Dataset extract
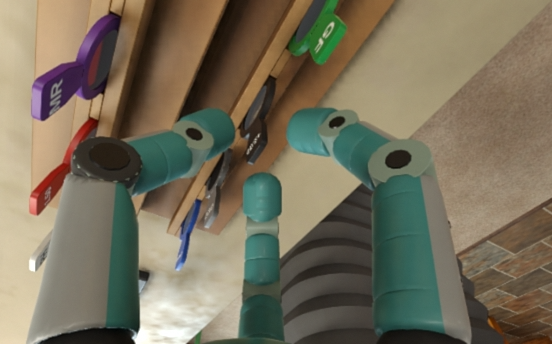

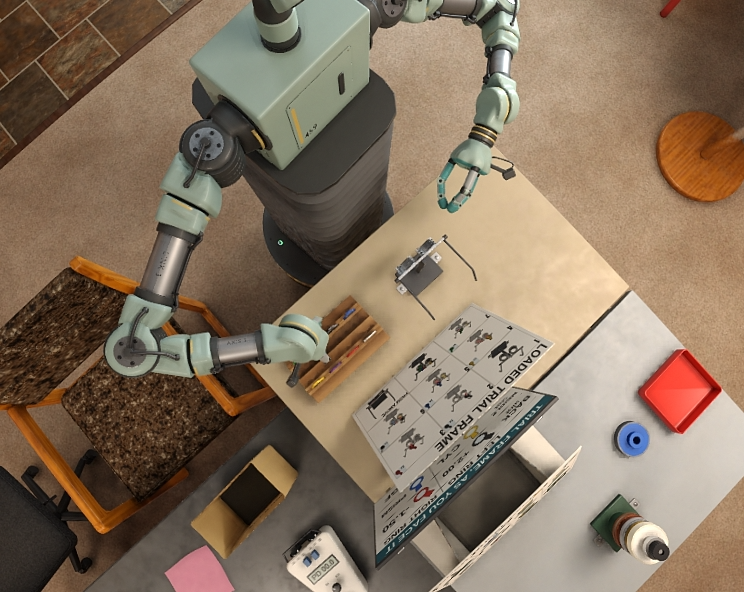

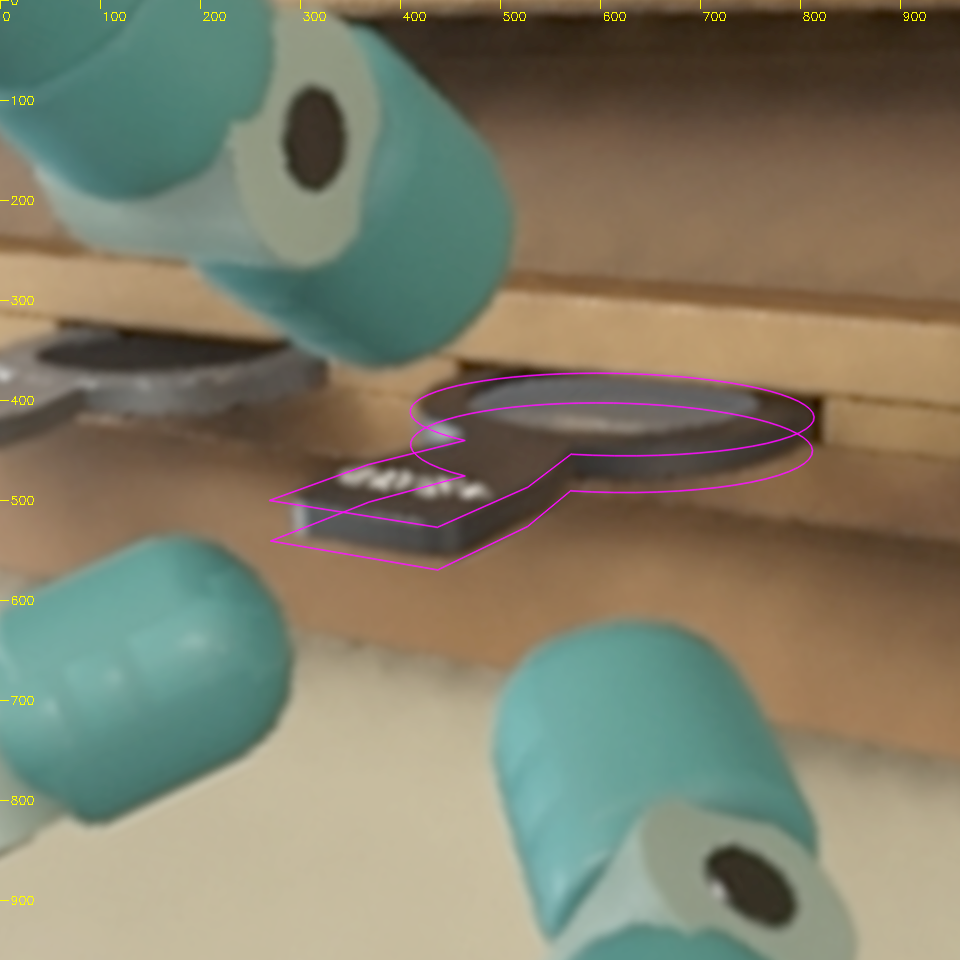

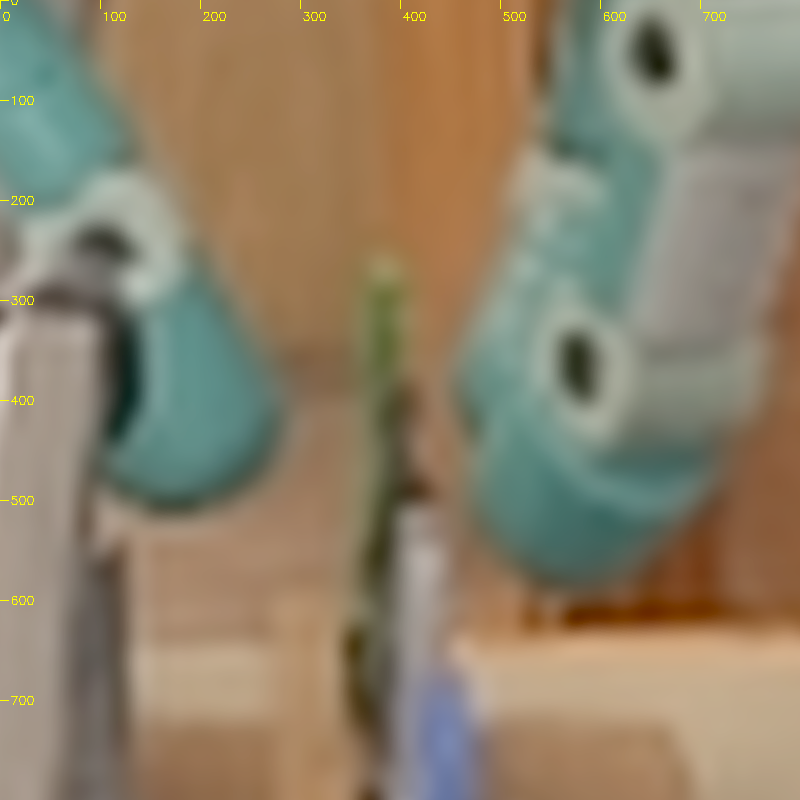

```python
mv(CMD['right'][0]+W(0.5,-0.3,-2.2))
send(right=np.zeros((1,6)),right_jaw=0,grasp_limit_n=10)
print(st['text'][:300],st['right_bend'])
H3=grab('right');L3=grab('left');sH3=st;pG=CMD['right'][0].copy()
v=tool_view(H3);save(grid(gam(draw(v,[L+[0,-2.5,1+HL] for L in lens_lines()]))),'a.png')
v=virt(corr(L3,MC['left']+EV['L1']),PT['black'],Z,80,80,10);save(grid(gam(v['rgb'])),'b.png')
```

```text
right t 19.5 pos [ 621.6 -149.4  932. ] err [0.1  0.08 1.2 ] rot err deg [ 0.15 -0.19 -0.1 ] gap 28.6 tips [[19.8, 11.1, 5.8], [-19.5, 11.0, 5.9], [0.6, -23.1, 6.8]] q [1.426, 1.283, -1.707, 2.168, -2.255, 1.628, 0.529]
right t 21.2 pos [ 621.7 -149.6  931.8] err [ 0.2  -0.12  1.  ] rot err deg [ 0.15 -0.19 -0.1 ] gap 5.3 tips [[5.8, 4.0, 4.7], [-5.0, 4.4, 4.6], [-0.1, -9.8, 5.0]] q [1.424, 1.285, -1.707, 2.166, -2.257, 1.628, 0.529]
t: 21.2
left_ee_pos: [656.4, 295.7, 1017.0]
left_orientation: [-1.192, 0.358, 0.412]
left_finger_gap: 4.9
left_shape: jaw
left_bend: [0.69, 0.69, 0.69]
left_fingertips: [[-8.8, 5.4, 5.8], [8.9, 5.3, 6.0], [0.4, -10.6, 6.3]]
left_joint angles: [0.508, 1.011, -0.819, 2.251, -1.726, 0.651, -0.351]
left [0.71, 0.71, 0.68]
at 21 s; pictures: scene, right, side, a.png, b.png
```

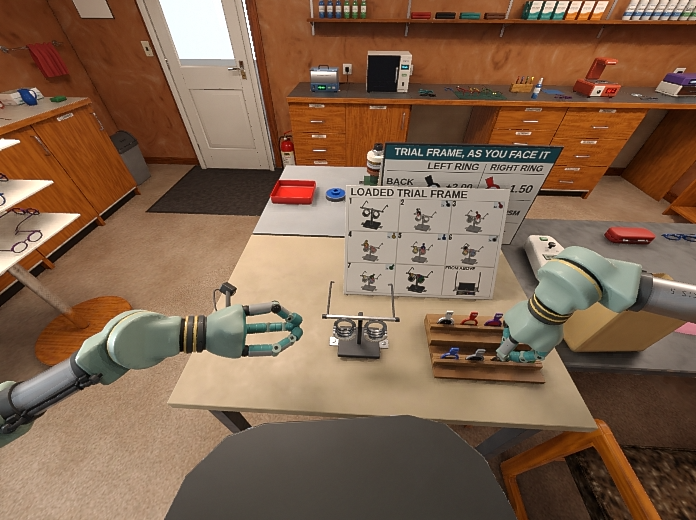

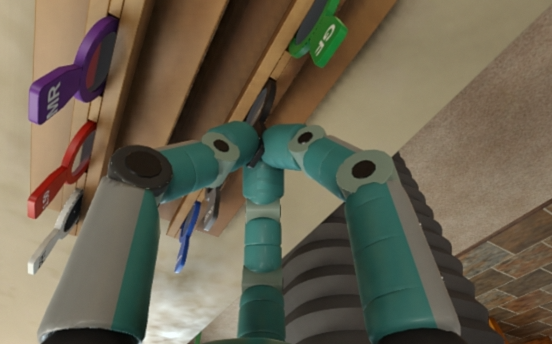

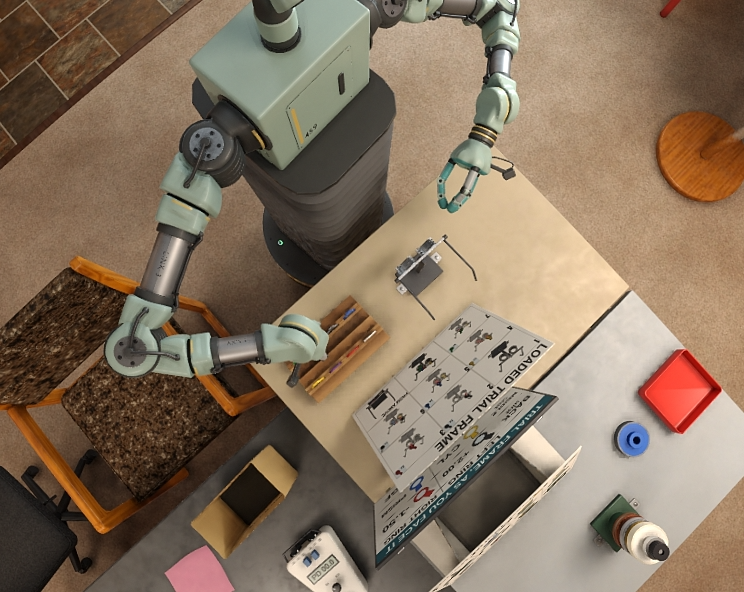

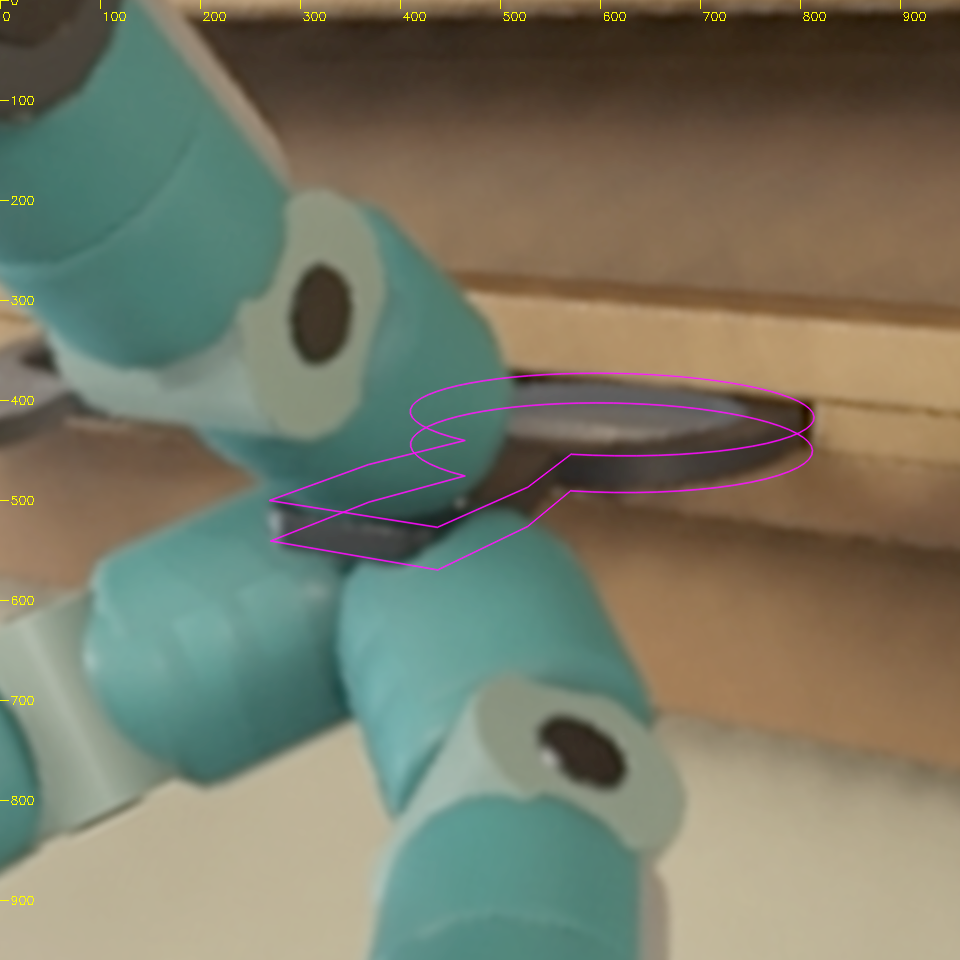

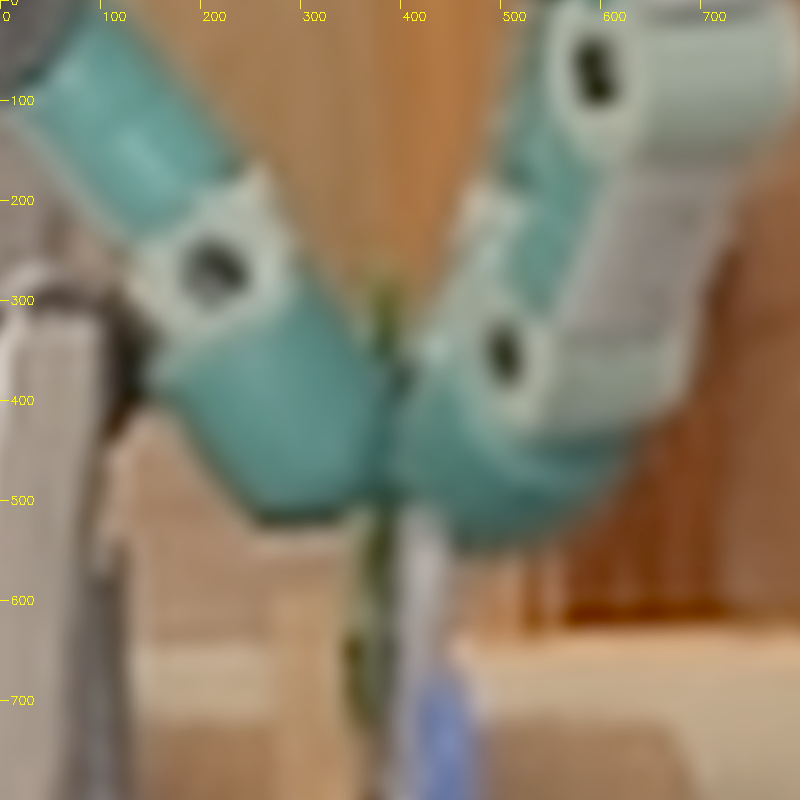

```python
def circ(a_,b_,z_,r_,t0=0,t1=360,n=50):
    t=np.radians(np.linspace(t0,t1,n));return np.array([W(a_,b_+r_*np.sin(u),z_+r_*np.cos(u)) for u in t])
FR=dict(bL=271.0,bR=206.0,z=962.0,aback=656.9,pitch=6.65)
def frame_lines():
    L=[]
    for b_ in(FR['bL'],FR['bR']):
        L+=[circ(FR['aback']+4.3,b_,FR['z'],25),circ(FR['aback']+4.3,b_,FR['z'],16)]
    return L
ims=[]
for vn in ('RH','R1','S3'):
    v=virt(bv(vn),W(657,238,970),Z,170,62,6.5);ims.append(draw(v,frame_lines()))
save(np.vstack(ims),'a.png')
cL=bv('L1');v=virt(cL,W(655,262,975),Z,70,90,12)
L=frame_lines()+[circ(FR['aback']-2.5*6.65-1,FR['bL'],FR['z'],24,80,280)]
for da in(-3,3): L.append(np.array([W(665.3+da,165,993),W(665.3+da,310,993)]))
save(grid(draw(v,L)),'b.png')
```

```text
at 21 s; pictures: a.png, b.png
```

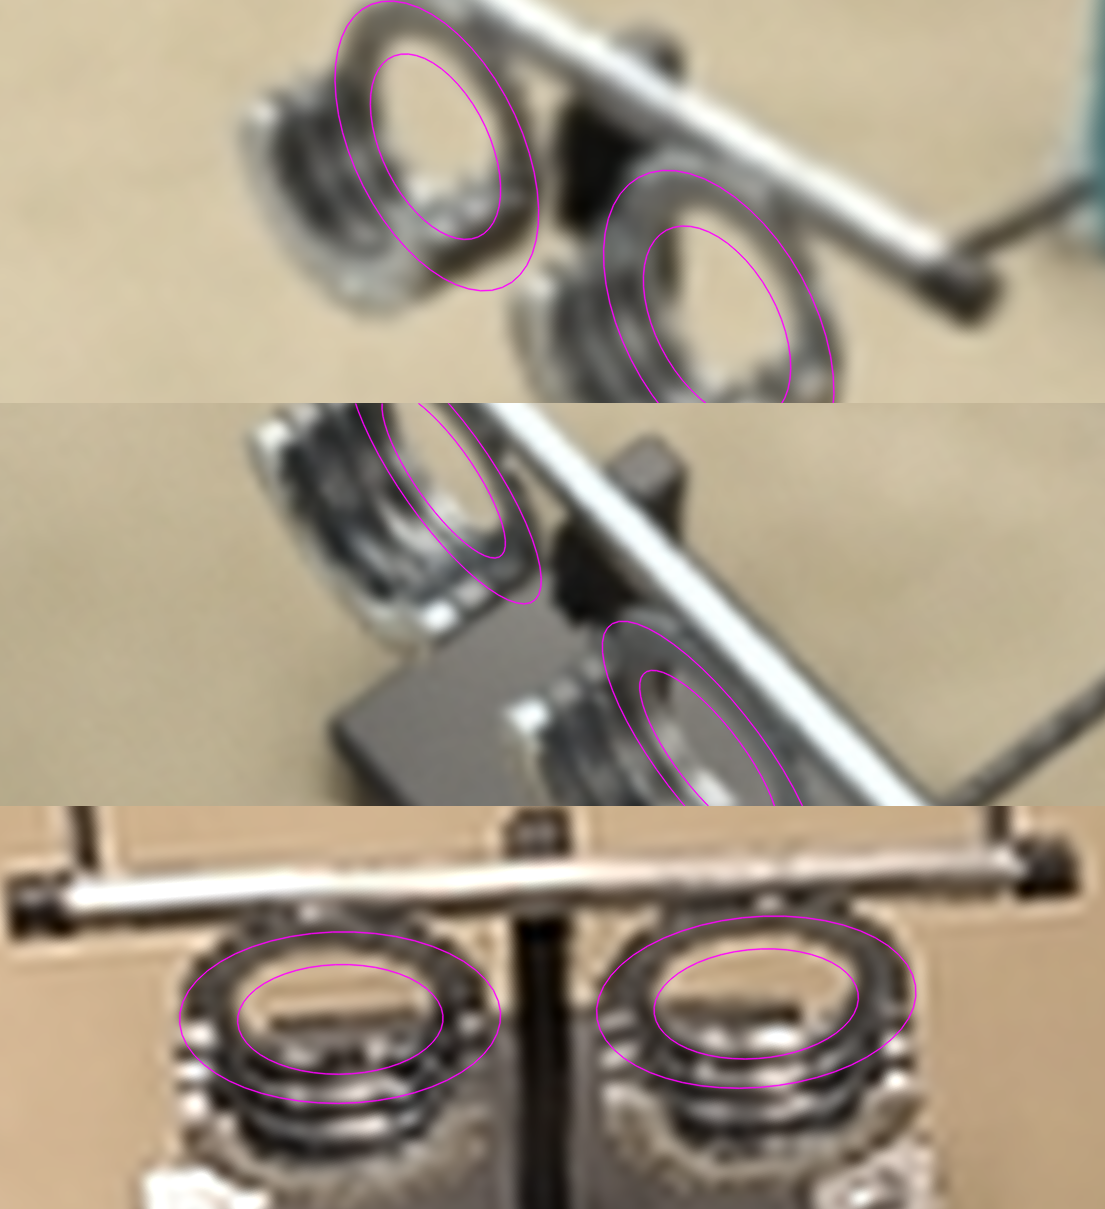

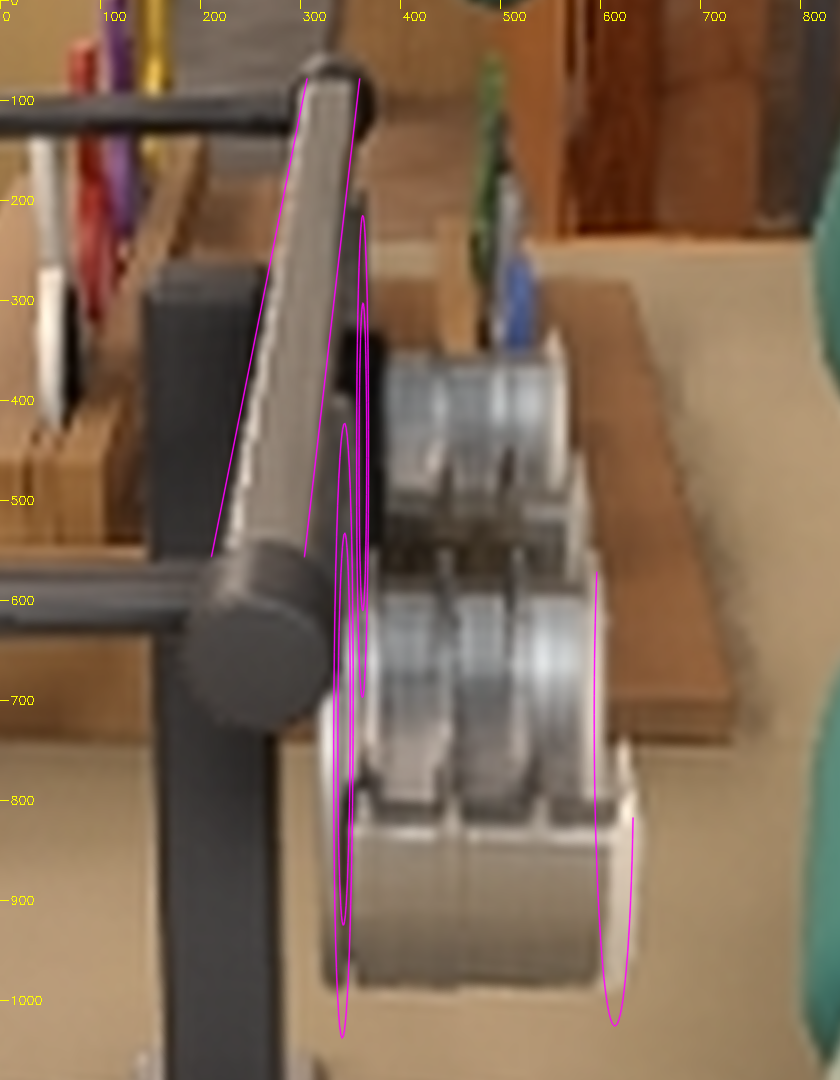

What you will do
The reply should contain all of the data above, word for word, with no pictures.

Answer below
```python
mv(CMD['right'][0]+W(0.5,-0.3,-2.2))
send(right=np.zeros((1,6)),right_jaw=0,grasp_limit_n=10)
print(st['text'][:300],st['right_bend'])
H3=grab('right');L3=grab('left');sH3=st;pG=CMD['right'][0].copy()
v=tool_view(H3);save(grid(gam(draw(v,[L+[0,-2.5,1+HL] for L in lens_lines()]))),'a.png')
v=virt(corr(L3,MC['left']+EV['L1']),PT['black'],Z,80,80,10);save(grid(gam(v['rgb'])),'b.png')
```

```text
right t 19.5 pos [ 621.6 -149.4  932. ] err [0.1  0.08 1.2 ] rot err deg [ 0.15 -0.19 -0.1 ] gap 28.6 tips [[19.8, 11.1, 5.8], [-19.5, 11.0, 5.9], [0.6, -23.1, 6.8]] q [1.426, 1.283, -1.707, 2.168, -2.255, 1.628, 0.529]
right t 21.2 pos [ 621.7 -149.6  931.8] err [ 0.2  -0.12  1.  ] rot err deg [ 0.15 -0.19 -0.1 ] gap 5.3 tips [[5.8, 4.0, 4.7], [-5.0, 4.4, 4.6], [-0.1, -9.8, 5.0]] q [1.424, 1.285, -1.707, 2.166, -2.257, 1.628, 0.529]
t: 21.2
left_ee_pos: [656.4, 295.7, 1017.0]
left_orientation: [-1.192, 0.358, 0.412]
left_finger_gap: 4.9
left_shape: jaw
left_bend: [0.69, 0.69, 0.69]
left_fingertips: [[-8.8, 5.4, 5.8], [8.9, 5.3, 6.0], [0.4, -10.6, 6.3]]
left_joint angles: [0.508, 1.011, -0.819, 2.251, -1.726, 0.651, -0.351]
left [0.71, 0.71, 0.68]
at 21 s; pictures: scene, right, side, a.png, b.png
```






```python
def circ(a_,b_,z_,r_,t0=0,t1=360,n=50):
    t=np.radians(np.linspace(t0,t1,n));return np.array([W(a_,b_+r_*np.sin(u),z_+r_*np.cos(u)) for u in t])
FR=dict(bL=271.0,bR=206.0,z=962.0,aback=656.9,pitch=6.65)
def frame_lines():
    L=[]
    for b_ in(FR['bL'],FR['bR']):
        L+=[circ(FR['aback']+4.3,b_,FR['z'],25),circ(FR['aback']+4.3,b_,FR['z'],16)]
    return L
ims=[]
for vn in ('RH','R1','S3'):
    v=virt(bv(vn),W(657,238,970),Z,170,62,6.5);ims.append(draw(v,frame_lines()))
save(np.vstack(ims),'a.png')
cL=bv('L1');v=virt(cL,W(655,262,975),Z,70,90,12)
L=frame_lines()+[circ(FR['aback']-2.5*6.65-1,FR['bL'],FR['z'],24,80,280)]
for da in(-3,3): L.append(np.array([W(665.3+da,165,993),W(665.3+da,310,993)]))
save(grid(draw(v,L)),'b.png')
```

```text
at 21 s; pictures: a.png, b.png
```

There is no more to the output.